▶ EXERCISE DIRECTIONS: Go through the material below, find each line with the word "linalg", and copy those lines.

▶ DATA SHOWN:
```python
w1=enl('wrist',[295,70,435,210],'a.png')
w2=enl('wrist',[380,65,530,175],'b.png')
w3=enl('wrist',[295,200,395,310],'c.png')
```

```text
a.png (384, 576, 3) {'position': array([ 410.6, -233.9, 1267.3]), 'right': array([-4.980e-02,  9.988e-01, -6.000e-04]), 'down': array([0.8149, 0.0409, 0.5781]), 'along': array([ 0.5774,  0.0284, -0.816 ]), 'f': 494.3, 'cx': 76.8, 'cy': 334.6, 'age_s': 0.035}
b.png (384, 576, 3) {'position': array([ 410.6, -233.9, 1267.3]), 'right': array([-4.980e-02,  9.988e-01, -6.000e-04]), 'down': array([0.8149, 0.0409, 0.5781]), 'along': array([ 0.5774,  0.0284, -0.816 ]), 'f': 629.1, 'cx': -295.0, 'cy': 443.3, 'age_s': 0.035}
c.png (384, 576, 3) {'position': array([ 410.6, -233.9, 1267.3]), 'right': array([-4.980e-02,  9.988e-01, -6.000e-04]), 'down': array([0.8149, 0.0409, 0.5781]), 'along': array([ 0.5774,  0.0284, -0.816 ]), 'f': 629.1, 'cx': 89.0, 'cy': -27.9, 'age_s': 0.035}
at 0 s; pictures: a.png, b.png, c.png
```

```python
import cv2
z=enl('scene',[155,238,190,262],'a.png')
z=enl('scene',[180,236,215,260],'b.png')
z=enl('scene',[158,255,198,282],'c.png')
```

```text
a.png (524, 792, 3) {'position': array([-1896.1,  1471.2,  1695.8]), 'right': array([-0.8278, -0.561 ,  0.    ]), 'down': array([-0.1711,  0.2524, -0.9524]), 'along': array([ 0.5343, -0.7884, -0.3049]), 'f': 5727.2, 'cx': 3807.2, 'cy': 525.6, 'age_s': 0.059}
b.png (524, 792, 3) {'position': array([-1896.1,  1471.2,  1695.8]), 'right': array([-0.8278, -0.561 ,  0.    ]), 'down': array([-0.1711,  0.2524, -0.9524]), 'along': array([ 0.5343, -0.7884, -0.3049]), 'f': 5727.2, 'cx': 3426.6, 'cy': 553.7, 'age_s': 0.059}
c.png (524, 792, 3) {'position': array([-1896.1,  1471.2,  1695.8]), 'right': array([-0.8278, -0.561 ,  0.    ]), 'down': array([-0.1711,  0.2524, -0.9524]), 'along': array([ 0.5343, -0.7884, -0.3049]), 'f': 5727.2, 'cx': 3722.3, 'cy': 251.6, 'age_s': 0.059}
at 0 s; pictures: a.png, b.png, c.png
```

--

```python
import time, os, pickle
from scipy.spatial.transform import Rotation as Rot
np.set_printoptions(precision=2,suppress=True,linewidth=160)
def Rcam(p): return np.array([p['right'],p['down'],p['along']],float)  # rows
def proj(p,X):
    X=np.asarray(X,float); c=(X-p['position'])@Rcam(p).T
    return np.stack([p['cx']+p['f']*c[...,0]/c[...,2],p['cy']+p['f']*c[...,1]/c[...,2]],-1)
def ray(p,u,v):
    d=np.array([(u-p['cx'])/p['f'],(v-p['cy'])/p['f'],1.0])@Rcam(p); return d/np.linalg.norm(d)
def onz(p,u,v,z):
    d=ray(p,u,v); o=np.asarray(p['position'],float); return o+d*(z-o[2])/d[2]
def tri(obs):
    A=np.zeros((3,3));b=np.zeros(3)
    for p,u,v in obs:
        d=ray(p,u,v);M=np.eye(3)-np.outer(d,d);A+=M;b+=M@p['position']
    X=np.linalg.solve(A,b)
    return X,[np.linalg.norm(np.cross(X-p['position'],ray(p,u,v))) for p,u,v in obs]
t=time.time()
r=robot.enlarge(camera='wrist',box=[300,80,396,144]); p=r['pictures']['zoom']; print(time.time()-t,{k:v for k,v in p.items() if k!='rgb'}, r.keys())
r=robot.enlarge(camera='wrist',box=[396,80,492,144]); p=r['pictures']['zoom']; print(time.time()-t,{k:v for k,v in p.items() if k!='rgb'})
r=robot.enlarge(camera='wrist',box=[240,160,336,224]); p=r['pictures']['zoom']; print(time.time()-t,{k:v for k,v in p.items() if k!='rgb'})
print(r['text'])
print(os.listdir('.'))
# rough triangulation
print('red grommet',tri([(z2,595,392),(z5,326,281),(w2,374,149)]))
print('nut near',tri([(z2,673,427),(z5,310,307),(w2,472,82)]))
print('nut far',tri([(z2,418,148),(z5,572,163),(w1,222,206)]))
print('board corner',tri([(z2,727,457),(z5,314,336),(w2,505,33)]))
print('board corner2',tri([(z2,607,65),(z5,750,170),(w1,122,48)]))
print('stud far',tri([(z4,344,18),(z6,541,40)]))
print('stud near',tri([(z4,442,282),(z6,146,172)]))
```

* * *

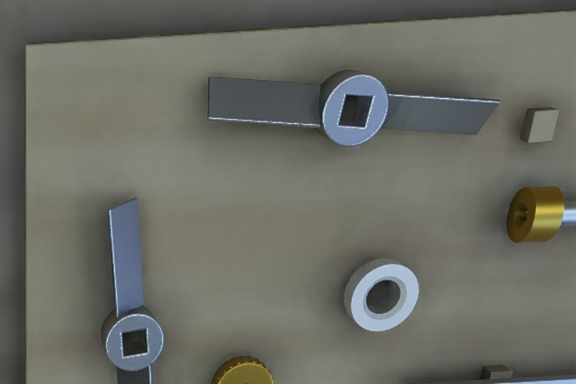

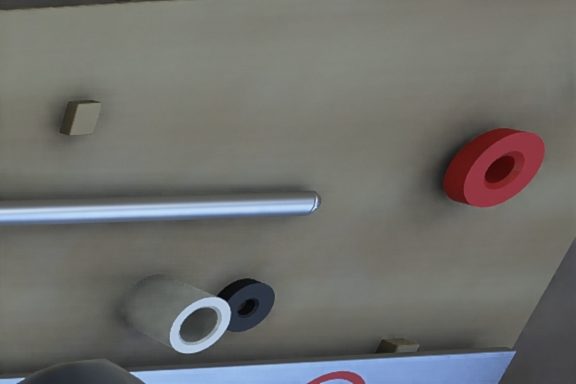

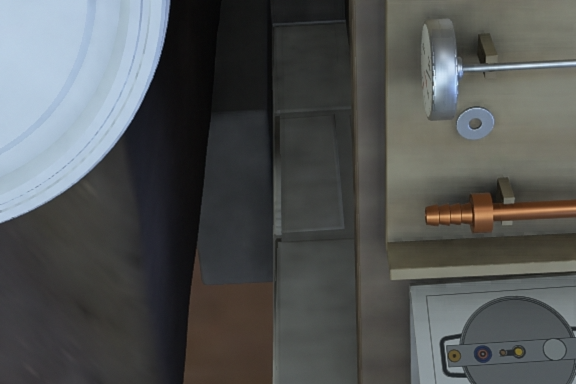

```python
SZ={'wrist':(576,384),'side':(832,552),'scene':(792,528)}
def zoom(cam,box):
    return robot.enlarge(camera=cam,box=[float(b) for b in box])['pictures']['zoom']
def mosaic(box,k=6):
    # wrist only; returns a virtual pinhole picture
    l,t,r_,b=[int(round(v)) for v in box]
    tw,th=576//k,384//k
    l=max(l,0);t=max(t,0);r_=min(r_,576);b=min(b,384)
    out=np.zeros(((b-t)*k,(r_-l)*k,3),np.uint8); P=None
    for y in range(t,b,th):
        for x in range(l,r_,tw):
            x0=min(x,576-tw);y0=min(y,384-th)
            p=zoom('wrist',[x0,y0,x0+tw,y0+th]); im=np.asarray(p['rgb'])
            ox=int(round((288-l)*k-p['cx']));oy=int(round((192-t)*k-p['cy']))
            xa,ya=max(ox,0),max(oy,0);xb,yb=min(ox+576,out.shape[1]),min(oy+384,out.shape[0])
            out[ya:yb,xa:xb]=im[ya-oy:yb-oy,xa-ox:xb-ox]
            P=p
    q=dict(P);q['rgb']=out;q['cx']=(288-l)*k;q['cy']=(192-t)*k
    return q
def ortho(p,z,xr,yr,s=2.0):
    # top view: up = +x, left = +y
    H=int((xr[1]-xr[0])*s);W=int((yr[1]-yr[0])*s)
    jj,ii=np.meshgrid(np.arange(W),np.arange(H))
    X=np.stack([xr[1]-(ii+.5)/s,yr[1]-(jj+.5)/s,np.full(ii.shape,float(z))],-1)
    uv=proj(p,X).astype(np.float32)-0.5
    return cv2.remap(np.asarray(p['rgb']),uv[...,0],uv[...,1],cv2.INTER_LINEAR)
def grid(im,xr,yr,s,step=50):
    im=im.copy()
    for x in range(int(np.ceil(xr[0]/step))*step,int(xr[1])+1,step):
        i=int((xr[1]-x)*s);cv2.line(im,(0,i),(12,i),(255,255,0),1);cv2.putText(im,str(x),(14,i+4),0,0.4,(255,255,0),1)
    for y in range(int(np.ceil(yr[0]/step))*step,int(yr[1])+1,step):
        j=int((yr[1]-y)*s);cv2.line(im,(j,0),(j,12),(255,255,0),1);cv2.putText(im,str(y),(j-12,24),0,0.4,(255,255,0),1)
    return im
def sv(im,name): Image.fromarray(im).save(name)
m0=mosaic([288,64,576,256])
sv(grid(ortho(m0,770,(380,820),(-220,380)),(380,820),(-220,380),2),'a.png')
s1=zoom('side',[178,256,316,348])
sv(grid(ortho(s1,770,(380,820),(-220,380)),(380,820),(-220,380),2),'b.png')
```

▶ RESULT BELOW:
    d=np.array([(u-p['cx'])/p['f'],(v-p['cy'])/p['f'],1.0])@Rcam(p); return d/np.linalg.norm(d)
    X=np.linalg.solve(A,b)
    return X,[np.linalg.norm(np.cross(X-p['position'],ray(p,u,v))) for p,u,v in obs]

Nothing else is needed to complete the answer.